España vivió ayer una jornada histórica tras conquistar su segundo Mundial de fútbol. La selección nacional fue recibida por el Rey Felipe VI y el presidente del Gobierno, Pedro Sánchez, para después protagonizar una multitudinaria celebración en la capital.
Después de alzar la Copa en el MetLife Stadium de Nueva York, el equipo aterrizó en Madrid a mediodía para iniciar la recepción oficial en la Zarzuela. Allí, el monarca elogió el triunfo desde una perspectiva que valoró la paciencia, la solidaridad del grupo y el impacto emocional del título, recordando que llevan "esas dos estrellas que tanto brillan" y que España vuelve a ser campeona del mundo.
La delegación se desplazó luego al Palacio de la Moncloa, donde Sánchez transmitió su reconocimiento al cuerpo técnico y a los jugadores, agradeciendo la ilusión generada y confiando en que el equipo siga dando motivos para soñar, especialmente de cara al Mundial de 2030.

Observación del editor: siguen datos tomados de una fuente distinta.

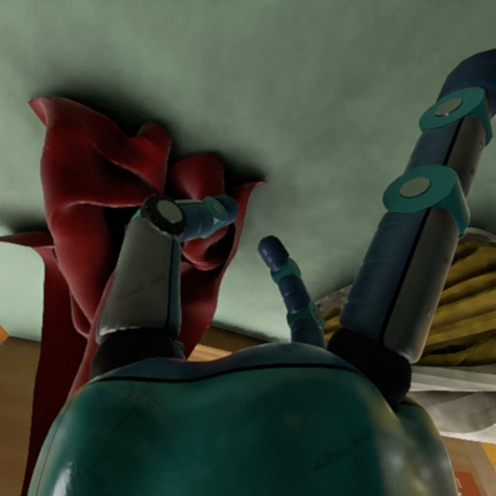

A partir de la tarde comenzó uno de los momentos más esperados: el tradicional recorrido en autobús descapotable por el centro de Madrid. Partiendo de Moncloa, cientos de miles de personas se congregaron en las calles para animar a los campeones, ondeando banderas, cantando y lanzando bengalas. Ferran Torres, héroe en la final, se convirtió en uno de los jugadores más ovacionados al mostrar repetidamente el trofeo a los aficionados.
La celebración no solo fue un desfile, también tuvo una amplia programación musical con artistas destacados como Aitana, Ana Mena, Lola Índigo, Arde Bogotá y Viva Suecia. El acto culminó en la plaza de Cibeles, donde la selección ofreció un emotivo espectáculo sobre el escenario rodeado de seguidores y al ritmo de cánticos, confirmando que el fútbol sigue siendo un potente factor de unión social en España.

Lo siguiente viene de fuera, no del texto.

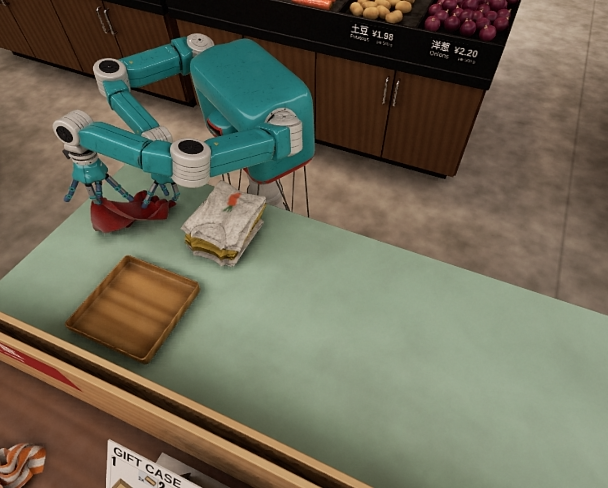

El impacto de la victoria trasciende lo deportivo. Según la Confederación Empresarial de Hostelería de España, el campeonato ha impulsado notablemente el sector horeca, con incrementos del 25-30% en facturación durante los partidos y una afluencia elevada incluso en encuentros sin participación española. No obstante, este beneficio ha sido desigual, ya que algunos restaurantes han sufrido pérdidas durante cenas debido al cambio en los hábitos de consumo.
El triunfo en Catar y la celebración en Madrid recuperan el espíritu triunfante vivido hace dieciséis años con la primera estrella en Sudáfrica, dando un impulso a la identidad colectiva y a la economía relacionada con el fútbol. Además, el Instituto Geográfico Nacional detectó vibraciones sísmicas en el territorio español ocasionadas por la celebración masiva tras el gol de la prórroga, un dato que refleja la magnitud del entusiasmo generado.
Esta doble dimensión —de conquista deportiva y fenómeno social— muestra el poder del fútbol como motor de cohesión y alegría en España. La selección, con figuras como Rodri y Ferran Torres, ya mira hacia nuevos objetivos, mientras el país disfruta de un merecido baño de masas que quedará en la memoria colectiva y que, según Sánchez, debe ser el punto de partida para seguir soñando en el futuro.
Más información detallada puede consultarse en los comunicados oficiales de la Real Federación Española de Fútbol y en el Instituto Geográfico Nacional.
Este éxito deportivo coincide con una notable repercusión económica y social, que enlaza con otros grandes eventos deportivos internacionales que España ha vivido como país anfitrión o protagonista, reafirmando su presencia en el mapa futbolístico global.